Revised blogthread proposal
When I last spoke about blogthreads,
I was already working to revise the specification I had written, not because
the concepts were changing but because I wasn’t sure I was explaining it
adequately. Well, the latest version is out
and—surprise!—I’m already starting to think that it could be organized better.
At this point, the document contains two major parts:
- An RDF
vocabulary for describing discussion threads in weblogs,
message boards, news groups, and e-mail
- A simple coding convention for web pages which allows software
to break an archive page into its component posts, even in cases such
as the front page of a weblog, where the posts are mirrored from their
permanent locations
Another document extends the RDF
vocabulary with weblog-specific information,
such as what’s in the “blogroll” (the prominent list of other weblogs seen on
many weblogs). Another intended companion document would extend the vocabulary
to describe topic-based discussion forums, such as message boards.
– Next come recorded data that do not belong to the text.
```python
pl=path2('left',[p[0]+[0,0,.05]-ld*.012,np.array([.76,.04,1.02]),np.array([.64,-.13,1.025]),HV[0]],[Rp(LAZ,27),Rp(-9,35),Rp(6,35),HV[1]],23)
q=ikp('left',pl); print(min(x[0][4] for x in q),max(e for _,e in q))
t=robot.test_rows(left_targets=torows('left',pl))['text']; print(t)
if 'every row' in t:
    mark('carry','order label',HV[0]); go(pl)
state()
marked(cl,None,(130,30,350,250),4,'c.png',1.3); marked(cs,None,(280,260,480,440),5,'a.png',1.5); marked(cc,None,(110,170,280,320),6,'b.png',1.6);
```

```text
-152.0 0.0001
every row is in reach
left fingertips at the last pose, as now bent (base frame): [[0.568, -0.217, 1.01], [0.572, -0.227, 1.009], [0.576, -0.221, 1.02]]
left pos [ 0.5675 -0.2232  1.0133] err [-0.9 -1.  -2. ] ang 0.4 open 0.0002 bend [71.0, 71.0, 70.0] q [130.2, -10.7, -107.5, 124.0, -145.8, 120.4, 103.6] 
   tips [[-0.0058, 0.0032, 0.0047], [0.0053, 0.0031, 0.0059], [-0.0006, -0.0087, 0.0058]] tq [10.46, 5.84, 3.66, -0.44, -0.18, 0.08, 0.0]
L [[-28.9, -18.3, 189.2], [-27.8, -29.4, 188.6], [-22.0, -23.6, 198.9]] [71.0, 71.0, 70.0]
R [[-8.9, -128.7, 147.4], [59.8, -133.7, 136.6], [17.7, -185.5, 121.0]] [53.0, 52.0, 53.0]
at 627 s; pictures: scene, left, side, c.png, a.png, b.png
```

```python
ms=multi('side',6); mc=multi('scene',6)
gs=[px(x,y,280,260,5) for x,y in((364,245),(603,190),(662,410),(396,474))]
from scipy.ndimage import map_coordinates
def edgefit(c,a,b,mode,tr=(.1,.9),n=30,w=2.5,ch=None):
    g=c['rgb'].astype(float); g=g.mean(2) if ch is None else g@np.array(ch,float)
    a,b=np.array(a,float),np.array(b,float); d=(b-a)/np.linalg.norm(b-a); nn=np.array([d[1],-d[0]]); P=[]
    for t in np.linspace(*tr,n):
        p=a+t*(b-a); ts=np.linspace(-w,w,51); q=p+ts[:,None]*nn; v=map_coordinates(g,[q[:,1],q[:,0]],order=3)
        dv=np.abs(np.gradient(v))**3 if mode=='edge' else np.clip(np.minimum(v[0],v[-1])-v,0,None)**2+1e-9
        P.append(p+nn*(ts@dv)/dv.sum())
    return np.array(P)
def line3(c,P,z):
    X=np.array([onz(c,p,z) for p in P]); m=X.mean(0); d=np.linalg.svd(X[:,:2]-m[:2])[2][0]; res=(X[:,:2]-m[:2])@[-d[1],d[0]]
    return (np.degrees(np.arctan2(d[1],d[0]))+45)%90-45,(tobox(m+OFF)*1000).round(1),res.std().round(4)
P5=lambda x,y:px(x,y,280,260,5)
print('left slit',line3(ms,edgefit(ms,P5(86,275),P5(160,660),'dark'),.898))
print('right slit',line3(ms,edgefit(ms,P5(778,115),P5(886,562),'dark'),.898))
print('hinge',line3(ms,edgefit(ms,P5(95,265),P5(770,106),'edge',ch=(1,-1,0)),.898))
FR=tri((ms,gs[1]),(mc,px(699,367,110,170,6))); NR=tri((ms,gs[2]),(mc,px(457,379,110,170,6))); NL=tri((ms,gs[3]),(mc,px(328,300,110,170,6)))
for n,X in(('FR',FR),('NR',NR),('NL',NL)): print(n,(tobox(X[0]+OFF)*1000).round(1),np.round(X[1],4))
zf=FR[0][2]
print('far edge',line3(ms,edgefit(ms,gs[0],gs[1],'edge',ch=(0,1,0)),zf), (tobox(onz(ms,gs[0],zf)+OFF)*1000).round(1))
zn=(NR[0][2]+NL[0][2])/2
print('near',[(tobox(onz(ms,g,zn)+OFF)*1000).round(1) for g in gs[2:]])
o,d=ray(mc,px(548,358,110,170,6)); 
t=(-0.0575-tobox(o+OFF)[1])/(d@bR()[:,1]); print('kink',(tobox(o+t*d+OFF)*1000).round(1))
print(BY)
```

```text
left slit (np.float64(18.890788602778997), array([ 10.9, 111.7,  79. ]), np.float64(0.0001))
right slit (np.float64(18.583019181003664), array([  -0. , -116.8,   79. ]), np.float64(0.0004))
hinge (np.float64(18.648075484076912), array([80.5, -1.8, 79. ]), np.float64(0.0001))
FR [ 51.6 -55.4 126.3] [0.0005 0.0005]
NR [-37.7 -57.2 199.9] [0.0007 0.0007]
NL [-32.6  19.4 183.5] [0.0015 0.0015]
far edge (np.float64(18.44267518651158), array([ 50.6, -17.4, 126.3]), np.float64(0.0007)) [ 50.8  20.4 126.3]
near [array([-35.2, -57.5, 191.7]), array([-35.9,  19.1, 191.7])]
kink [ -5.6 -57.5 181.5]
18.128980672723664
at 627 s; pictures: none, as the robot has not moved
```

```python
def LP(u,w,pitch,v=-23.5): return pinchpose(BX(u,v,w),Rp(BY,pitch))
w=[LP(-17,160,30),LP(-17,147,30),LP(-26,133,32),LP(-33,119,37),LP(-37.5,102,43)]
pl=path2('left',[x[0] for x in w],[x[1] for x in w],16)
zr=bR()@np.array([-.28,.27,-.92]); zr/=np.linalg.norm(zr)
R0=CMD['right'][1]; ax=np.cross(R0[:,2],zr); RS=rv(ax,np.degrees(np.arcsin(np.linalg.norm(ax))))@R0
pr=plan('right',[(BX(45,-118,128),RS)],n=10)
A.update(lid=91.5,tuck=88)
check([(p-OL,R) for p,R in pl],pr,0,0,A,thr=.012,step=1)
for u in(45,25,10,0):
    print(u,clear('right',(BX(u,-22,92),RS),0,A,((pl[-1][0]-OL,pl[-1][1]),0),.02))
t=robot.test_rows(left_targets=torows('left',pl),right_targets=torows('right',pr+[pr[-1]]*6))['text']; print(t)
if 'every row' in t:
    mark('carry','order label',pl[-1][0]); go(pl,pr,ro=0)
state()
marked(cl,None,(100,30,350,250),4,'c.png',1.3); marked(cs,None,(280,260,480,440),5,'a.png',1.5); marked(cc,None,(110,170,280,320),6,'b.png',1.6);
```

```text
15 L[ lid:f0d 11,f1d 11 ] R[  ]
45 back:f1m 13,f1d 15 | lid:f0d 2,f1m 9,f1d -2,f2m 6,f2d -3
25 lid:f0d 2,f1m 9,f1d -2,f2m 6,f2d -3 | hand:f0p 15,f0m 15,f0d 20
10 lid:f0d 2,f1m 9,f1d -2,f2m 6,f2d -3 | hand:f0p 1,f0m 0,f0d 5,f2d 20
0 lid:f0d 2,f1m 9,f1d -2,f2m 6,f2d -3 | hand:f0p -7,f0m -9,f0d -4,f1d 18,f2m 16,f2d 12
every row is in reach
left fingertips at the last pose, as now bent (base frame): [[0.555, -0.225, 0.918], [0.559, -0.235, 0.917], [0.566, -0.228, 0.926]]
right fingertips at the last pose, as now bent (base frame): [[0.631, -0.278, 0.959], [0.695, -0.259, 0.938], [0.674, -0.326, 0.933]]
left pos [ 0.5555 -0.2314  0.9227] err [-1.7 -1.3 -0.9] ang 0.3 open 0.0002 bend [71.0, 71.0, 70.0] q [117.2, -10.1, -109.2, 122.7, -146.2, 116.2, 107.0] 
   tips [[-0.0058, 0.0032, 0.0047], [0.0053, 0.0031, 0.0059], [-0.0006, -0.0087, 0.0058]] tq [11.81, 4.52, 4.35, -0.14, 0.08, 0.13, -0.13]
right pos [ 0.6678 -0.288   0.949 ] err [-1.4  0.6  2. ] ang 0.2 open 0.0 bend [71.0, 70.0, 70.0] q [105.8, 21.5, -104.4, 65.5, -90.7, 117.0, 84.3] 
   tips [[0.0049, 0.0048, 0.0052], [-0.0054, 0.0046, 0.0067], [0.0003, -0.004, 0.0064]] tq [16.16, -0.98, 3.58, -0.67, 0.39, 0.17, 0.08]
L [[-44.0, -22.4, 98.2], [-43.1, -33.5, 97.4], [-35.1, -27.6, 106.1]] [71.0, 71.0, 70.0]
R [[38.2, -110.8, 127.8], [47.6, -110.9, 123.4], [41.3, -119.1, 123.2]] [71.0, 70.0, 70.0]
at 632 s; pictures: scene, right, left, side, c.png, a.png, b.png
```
Given the considerable overlap between the three described vocabularies,
and given that the RDF
stuff and the coding convention exist on different levels of operation and can
be used independently of each other, I’m
beginning to think that it makes more sense to have all the
RDF stuff in one
file and the coding convention in another.
Anyway, if you’ve gotten this far, check out the new version. I spent
a lot more time trying to give some background on why anyone would care, and
I added some keen diagrams.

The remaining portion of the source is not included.